0.9

49.6K 2.8K 683
                                    

"Kızlar," dedim sesimi zor da olsa bulduğumda. İkisi de bana şaşkınca bakıyordu.

"Ne oldu?" Aynı anda, şefkatle sormuşlardı. Gerçek arkadaşlardı onlar. Ne kadar farklı görüşler içinde olsalar da bir konuda birleşebiliyorduk. Beraber gülüyor aynı zamanda beraber ağlayabiliyorduk.

"Benim gitmem gerek. Akşama anlatsam olur mu?" Gözlerimi kırpıştırdım. İkisi de gönüllü değildi ama ısrar edip yanlarından ayrıldım.

Dalgın dalgın sahile doğru giderken bir anda birine çarpmıştım. Bu sıra da iyice alıştım biriyle çarpışmaya.

"Pardon," dedim kafamı kaldırmaya çekinerek.

"Sorun yok. İyi misin?" Sesi tanıdık geldiği için başımı kaldırıp ona bakma isteğimi yerine getirdim. Dün gece yanlarına gittiğimiz çocuklardan biriydi ama balık hafızam adını çoktan hafıza ile ilgili olan lopumdan silmişti. Sanırım doktora gitmem gerekiyordu.

"İyiyim. Şey..." Adını unuttuğum için sorumu da soramıyordum ki. Şimdi oturup buna ağlayabilirim. Yengeç olmak pişmanlıktır.

Bir süre yüzüme baktı. Ardından minik bir gülümseme ile konuştu. Sanki anlamıştı adını unuttuğumu. Bu beni daha da kötü hissettirdi.

"Alkın. Evet dinliyorum?" Yüzüne bakamadım. Utangaçlığı kime çektim hiç bilmiyorum. Annem aşırı konuşkan biriydi. Yolda karşılaştığı biri ile kaynaşabiliyordu. Babam da en az onun kadar konuşkandı. Peki ben? Konuşkan olmadığım çok belliydi.

"Alkın, sahil tam olarak ne tarafta biliyor musun? Yön bilgim fazla kötü de. Aynı isimleri aklımda tutmak gibi." Minik gülümsemesi büyüldü ve kahkahaya dönüştü. En azından yaptığım potu kırdığım için biraz rahatlamıştım. Gözümü ondan çektim. İçimdeki  sıkıntı gitmese de birazcık rahatlamıştım. Çok çok az.

Tekrar yüzüne baktım. Sarı ve dağılmış saçlarını karıştırdı. Bakışları çevrede olduğu için rahatça bakabiliyordum. Röntgenlemek gibi bir şey yapamıyordum çünkü anında kızarırdım.

Gözleri maviydi. Düşünürken istemsizce dudağını bükmesi onu şirin bile yapmıştı. Kendimi silkeledim. Görkem'in arkadaşı ne kadar şirin olabilirdi ki?

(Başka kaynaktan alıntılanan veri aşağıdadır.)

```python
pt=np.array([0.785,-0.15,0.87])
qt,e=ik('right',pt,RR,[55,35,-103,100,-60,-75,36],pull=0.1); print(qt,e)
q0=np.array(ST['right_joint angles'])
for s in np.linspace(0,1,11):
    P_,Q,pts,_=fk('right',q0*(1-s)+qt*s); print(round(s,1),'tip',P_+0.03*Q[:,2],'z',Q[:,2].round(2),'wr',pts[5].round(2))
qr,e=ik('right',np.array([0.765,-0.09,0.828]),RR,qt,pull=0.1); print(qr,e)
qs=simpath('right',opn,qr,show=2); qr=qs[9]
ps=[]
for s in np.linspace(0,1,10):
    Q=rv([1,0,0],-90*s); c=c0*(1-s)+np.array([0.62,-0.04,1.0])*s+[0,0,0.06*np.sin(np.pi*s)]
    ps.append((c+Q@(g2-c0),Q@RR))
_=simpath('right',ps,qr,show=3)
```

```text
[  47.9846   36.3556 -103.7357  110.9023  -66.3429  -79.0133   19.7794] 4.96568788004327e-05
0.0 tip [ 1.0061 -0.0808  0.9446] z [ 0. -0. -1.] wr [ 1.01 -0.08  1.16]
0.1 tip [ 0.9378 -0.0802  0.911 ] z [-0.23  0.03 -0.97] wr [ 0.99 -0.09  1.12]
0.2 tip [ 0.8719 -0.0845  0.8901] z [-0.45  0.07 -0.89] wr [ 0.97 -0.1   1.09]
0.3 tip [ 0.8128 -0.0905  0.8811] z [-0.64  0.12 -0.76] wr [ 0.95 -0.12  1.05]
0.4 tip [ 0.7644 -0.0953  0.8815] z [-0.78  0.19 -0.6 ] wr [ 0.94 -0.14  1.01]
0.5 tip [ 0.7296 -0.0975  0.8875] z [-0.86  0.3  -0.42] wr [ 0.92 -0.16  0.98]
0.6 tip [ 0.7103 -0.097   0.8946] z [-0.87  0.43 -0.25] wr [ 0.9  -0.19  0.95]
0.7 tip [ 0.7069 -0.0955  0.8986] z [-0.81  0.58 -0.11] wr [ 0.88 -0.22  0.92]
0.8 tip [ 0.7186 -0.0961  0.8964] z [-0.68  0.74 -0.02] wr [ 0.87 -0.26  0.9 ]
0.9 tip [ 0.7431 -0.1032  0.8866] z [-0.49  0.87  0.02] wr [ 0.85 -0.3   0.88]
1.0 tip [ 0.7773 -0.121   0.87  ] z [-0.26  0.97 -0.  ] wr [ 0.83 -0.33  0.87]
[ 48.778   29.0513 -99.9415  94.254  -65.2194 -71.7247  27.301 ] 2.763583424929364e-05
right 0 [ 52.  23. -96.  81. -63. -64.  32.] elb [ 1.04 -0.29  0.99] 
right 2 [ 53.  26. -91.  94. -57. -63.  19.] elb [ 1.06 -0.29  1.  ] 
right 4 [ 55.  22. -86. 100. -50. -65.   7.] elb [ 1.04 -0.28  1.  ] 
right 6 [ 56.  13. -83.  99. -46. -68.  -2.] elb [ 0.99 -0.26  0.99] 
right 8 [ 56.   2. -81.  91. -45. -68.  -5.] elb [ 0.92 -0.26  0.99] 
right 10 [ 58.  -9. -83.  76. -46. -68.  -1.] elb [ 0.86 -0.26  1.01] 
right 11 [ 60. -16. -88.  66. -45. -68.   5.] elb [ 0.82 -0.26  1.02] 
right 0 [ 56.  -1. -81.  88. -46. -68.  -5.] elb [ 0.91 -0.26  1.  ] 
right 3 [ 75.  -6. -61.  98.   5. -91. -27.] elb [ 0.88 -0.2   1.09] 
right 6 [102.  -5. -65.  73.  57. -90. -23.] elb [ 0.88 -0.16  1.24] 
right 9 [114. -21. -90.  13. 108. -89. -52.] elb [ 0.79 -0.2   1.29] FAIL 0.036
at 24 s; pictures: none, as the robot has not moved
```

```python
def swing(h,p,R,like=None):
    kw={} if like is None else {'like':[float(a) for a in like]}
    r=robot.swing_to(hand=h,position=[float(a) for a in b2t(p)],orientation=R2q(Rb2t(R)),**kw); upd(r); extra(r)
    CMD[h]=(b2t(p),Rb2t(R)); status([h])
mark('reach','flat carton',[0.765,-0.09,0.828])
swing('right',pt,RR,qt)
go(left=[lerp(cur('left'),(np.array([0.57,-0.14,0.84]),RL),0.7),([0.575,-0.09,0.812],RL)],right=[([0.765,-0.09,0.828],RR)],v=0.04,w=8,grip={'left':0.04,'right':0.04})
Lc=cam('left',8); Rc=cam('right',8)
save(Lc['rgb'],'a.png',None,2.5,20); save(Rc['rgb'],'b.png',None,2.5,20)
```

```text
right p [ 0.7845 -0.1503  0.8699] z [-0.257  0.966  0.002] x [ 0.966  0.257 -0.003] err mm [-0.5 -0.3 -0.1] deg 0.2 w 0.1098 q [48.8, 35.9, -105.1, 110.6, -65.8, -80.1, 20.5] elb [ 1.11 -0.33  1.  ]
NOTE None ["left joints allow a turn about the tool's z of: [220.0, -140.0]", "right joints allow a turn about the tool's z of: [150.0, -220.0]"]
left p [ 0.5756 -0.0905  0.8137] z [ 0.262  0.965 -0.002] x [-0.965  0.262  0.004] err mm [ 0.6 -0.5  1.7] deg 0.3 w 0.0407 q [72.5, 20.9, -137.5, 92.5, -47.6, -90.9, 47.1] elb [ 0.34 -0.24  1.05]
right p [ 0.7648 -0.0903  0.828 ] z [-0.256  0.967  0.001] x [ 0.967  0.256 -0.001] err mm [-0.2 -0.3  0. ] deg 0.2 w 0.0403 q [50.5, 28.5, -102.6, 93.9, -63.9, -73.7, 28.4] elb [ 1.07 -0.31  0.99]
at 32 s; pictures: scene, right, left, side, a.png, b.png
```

Anında soğudum ve bakışlarımı tekrardan yere çevirdim.

"Bu taraftan olması gerek. İstersen yanında gelebilirim." Gösterdiği yöne baktım. Bilmiyordum. Herhalde o taraftadır.

"Hiç gerek yok. Teşekkürler." Küçücük bir tebessüm yerleştirdim yüzüme. O kadar küçüktü ki ben bile hissetmiyordum yani.

Dediği yön doğruydu. Sahile geldiğimde gülümseyerek kayalıkların olduğu tarafa ilerledim. Kendime güzel bir yer bulduğumda telefonumu çıkardım.

Anonim: Anlatacaksın sanmıştım.

(14.36)

Siz: Anlatacağım ama bunu birinde bile duyarsam seni bulur öldürürüm.

(15.02)

Siz: 9. Sınıfın kasım ayı olmalıydı. Arkadaşlarımın çok olduğu, kendimi bir şey sandığım zamanlardı. Biriyle arkadaş olmak için ona benzemen gerektiğini düşündüğüm zamanlar.

Siz: Her zaman oturduğumuz masamızda o zamanlar gerçek arkadaş sandığım insanlar ile oturmuş konuşuyordum. Saçma konular bulup eğleniyor, bazı kişileri ezikliyorduk. Böyle anlatınca iğrenç biri olduğumu tekrardan fark ettim.

Anonim: Sen iğrenç biri değilsin, olamazsın.

Siz: Oldum... iğrenç biri oldum ben.